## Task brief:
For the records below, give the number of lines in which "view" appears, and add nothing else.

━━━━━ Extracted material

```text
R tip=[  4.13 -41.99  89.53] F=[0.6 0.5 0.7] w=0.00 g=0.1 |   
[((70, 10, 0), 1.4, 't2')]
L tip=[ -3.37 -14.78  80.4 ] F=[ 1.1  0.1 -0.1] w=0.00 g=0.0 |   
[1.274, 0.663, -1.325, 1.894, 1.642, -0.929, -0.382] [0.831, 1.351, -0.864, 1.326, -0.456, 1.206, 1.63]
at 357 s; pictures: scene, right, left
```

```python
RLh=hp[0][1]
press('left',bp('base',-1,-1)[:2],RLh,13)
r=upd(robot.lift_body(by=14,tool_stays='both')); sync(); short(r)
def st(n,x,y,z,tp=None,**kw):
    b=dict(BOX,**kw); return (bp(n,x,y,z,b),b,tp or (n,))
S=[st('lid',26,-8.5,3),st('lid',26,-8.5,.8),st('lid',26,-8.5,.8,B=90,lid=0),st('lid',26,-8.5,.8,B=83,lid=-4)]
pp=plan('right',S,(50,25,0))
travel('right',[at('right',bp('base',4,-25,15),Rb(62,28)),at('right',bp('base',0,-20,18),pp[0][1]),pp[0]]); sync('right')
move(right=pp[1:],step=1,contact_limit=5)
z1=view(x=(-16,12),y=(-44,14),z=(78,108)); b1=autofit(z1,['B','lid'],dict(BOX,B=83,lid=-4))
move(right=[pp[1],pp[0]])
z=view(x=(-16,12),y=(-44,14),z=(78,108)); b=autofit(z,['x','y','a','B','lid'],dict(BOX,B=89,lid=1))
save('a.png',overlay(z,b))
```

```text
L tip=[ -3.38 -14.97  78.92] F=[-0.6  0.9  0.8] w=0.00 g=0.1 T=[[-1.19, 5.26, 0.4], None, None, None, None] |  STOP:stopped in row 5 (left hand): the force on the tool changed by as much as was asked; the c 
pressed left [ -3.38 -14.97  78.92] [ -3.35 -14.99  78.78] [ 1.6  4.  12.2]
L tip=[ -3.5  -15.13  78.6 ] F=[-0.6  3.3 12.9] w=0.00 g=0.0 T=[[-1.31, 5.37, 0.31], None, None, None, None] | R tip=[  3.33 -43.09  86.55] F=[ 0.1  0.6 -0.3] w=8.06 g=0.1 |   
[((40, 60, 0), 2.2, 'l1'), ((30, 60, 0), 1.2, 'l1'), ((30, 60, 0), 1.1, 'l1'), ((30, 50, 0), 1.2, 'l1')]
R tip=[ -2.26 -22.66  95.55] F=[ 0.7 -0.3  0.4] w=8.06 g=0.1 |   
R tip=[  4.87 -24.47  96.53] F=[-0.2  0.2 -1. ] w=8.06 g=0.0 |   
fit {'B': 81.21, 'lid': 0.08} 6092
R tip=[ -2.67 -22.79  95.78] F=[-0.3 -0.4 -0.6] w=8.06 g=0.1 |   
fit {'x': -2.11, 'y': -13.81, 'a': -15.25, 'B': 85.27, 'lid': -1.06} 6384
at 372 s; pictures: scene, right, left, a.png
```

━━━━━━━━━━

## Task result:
2